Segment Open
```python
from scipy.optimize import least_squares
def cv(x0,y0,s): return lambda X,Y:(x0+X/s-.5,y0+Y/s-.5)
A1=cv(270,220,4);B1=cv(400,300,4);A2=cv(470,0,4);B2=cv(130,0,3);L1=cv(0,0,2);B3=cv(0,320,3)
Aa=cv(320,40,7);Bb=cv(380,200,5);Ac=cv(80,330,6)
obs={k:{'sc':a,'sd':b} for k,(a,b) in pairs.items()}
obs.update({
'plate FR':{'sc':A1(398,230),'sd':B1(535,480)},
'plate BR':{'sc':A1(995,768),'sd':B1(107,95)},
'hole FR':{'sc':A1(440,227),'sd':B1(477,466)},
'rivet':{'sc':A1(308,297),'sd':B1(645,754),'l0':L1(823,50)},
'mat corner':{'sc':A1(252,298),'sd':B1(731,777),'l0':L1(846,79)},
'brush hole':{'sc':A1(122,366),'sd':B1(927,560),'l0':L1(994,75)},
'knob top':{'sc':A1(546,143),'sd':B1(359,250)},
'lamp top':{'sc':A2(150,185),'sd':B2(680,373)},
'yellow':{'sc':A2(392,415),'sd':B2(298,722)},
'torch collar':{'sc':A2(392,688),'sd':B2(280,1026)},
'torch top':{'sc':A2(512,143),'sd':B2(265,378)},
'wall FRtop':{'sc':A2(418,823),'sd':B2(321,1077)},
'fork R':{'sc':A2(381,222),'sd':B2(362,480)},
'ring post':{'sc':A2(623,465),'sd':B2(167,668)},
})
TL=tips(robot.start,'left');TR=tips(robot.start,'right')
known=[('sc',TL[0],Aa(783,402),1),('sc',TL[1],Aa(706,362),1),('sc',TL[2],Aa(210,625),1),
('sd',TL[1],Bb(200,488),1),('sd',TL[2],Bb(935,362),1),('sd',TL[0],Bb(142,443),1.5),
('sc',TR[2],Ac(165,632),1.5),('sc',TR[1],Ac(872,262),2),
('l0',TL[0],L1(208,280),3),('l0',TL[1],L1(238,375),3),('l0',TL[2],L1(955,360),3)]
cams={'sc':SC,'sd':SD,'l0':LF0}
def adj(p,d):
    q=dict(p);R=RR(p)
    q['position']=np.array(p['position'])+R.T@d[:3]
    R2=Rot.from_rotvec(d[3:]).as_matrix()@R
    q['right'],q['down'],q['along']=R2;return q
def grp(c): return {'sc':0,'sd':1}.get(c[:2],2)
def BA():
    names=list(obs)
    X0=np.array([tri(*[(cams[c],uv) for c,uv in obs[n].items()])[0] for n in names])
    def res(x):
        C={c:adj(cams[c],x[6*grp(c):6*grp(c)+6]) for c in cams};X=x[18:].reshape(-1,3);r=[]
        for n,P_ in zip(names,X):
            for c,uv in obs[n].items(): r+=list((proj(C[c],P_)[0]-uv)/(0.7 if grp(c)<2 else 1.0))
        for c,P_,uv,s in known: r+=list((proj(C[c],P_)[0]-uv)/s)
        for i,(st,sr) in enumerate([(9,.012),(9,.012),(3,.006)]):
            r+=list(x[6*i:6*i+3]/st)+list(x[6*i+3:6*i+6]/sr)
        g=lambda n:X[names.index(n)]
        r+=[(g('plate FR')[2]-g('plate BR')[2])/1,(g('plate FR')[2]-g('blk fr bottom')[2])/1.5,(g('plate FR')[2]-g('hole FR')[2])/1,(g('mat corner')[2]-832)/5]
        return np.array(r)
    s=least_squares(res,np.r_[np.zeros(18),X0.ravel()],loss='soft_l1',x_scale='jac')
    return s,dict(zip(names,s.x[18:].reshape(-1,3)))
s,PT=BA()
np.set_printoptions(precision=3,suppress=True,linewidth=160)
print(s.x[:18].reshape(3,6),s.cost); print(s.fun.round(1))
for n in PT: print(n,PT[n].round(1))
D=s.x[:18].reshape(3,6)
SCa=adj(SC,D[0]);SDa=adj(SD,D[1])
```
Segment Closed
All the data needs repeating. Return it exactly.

```python
from scipy.optimize import least_squares
def cv(x0,y0,s): return lambda X,Y:(x0+X/s-.5,y0+Y/s-.5)
A1=cv(270,220,4);B1=cv(400,300,4);A2=cv(470,0,4);B2=cv(130,0,3);L1=cv(0,0,2);B3=cv(0,320,3)
Aa=cv(320,40,7);Bb=cv(380,200,5);Ac=cv(80,330,6)
obs={k:{'sc':a,'sd':b} for k,(a,b) in pairs.items()}
obs.update({
'plate FR':{'sc':A1(398,230),'sd':B1(535,480)},
'plate BR':{'sc':A1(995,768),'sd':B1(107,95)},
'hole FR':{'sc':A1(440,227),'sd':B1(477,466)},
'rivet':{'sc':A1(308,297),'sd':B1(645,754),'l0':L1(823,50)},
'mat corner':{'sc':A1(252,298),'sd':B1(731,777),'l0':L1(846,79)},
'brush hole':{'sc':A1(122,366),'sd':B1(927,560),'l0':L1(994,75)},
'knob top':{'sc':A1(546,143),'sd':B1(359,250)},
'lamp top':{'sc':A2(150,185),'sd':B2(680,373)},
'yellow':{'sc':A2(392,415),'sd':B2(298,722)},
'torch collar':{'sc':A2(392,688),'sd':B2(280,1026)},
'torch top':{'sc':A2(512,143),'sd':B2(265,378)},
'wall FRtop':{'sc':A2(418,823),'sd':B2(321,1077)},
'fork R':{'sc':A2(381,222),'sd':B2(362,480)},
'ring post':{'sc':A2(623,465),'sd':B2(167,668)},
})
TL=tips(robot.start,'left');TR=tips(robot.start,'right')
known=[('sc',TL[0],Aa(783,402),1),('sc',TL[1],Aa(706,362),1),('sc',TL[2],Aa(210,625),1),
('sd',TL[1],Bb(200,488),1),('sd',TL[2],Bb(935,362),1),('sd',TL[0],Bb(142,443),1.5),
('sc',TR[2],Ac(165,632),1.5),('sc',TR[1],Ac(872,262),2),
('l0',TL[0],L1(208,280),3),('l0',TL[1],L1(238,375),3),('l0',TL[2],L1(955,360),3)]
cams={'sc':SC,'sd':SD,'l0':LF0}
def adj(p,d):
    q=dict(p);R=RR(p)
    q['position']=np.array(p['position'])+R.T@d[:3]
    R2=Rot.from_rotvec(d[3:]).as_matrix()@R
    q['right'],q['down'],q['along']=R2;return q
def grp(c): return {'sc':0,'sd':1}.get(c[:2],2)
def BA():
    names=list(obs)
    X0=np.array([tri(*[(cams[c],uv) for c,uv in obs[n].items()])[0] for n in names])
    def res(x):
        C={c:adj(cams[c],x[6*grp(c):6*grp(c)+6]) for c in cams};X=x[18:].reshape(-1,3);r=[]
        for n,P_ in zip(names,X):
            for c,uv in obs[n].items(): r+=list((proj(C[c],P_)[0]-uv)/(0.7 if grp(c)<2 else 1.0))
        for c,P_,uv,s in known: r+=list((proj(C[c],P_)[0]-uv)/s)
        for i,(st,sr) in enumerate([(9,.012),(9,.012),(3,.006)]):
            r+=list(x[6*i:6*i+3]/st)+list(x[6*i+3:6*i+6]/sr)
        g=lambda n:X[names.index(n)]
        r+=[(g('plate FR')[2]-g('plate BR')[2])/1,(g('plate FR')[2]-g('blk fr bottom')[2])/1.5,(g('plate FR')[2]-g('hole FR')[2])/1,(g('mat corner')[2]-832)/5]
        return np.array(r)
    s=least_squares(res,np.r_[np.zeros(18),X0.ravel()],loss='soft_l1',x_scale='jac')
    return s,dict(zip(names,s.x[18:].reshape(-1,3)))
s,PT=BA()
np.set_printoptions(precision=3,suppress=True,linewidth=160)
print(s.x[:18].reshape(3,6),s.cost); print(s.fun.round(1))
for n in PT: print(n,PT[n].round(1))
D=s.x[:18].reshape(3,6)
SCa=adj(SC,D[0]);SDa=adj(SD,D[1])
```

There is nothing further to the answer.